Daniil Elovkov wrote:
> The fact that structure is mixed with properties seems to put some
> limits on both doability and, even more, practilaty of encoding
> complex properties.

That's why phantom types, attached via a newtype wrapper, are so
appealing. If we remove the wrapper, we get the original value to be
used in other parts of the program. Adding the wrapper requires either
a dynamic test or a special way of constructing a value. Please see
the Non-empty list discussion and the example on Haskell Wiki.

> in the paper "Strongly typed heterogeneous collections" you say, that the
> given approach only works for statically specified SQL query, I mean
> encoded in the Haskell program, not parsed from the untyped input
> string? (I've just flipped through it, but failed to find this
> place...) Either in case when data schema is statically known, or,
> even worse, when it's also dynamic.
>
> Interesting, can all the assertions be proved in that case? Like
> correspondence between select field types and resultset record types.
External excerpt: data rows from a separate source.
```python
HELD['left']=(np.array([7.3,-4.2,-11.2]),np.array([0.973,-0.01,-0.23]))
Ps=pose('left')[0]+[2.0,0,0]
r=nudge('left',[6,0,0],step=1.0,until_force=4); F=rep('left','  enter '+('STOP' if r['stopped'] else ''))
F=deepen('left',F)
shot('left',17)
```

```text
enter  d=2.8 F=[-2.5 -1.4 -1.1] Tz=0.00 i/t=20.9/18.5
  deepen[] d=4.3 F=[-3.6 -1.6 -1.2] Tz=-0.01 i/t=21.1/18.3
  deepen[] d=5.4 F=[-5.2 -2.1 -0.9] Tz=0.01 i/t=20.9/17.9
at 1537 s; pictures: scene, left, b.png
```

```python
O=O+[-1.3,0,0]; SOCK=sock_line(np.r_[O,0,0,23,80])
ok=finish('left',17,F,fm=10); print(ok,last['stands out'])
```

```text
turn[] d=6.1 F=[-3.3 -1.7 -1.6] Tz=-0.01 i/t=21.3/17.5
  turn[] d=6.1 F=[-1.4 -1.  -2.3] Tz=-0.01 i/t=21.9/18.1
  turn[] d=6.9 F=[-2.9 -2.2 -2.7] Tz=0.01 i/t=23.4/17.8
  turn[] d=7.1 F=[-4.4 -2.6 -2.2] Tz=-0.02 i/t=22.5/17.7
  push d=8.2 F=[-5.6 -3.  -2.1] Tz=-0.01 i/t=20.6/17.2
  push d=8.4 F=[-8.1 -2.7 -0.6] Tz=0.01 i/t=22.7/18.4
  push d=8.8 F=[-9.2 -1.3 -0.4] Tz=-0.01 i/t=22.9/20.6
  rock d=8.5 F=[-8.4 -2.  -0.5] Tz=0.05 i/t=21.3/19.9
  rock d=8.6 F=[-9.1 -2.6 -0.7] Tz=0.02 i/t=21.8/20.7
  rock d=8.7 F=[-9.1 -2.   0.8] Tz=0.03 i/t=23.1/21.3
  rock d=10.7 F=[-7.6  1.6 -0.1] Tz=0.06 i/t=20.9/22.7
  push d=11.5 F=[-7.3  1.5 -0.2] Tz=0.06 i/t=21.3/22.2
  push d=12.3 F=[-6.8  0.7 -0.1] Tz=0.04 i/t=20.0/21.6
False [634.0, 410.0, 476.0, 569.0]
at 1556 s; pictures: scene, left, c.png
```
Indeed, the assumption of the HList paper is that the query is
embedded in a program (entered by the programmer alongside the code)
and the database schema is known. This is quite a common use
case. There are cases however when the database schema is dynamic and
so is the query: that is, the query is received in a string or file,
after the (part of the) code has been compiled. Then we need to
typecheck that query. The best way of doing this is via Template
Haskell. We read the query form the string, make an AST, and then
splice it in. The latter operation implicitly invokes the Haskell
typechecker. If it is happy, the result can be used as if the query
were static to start with. Frederik Eaton used this approach for
strongly-typed linear algebra.

        http://ofb.net/~frederik/stla/

In his system, the type of the matrix includes includes the matrix
size and dimensions, so invalid operations like improper matrix
multiplication can be rejected statically. And yet, his library
permits matrices read from files.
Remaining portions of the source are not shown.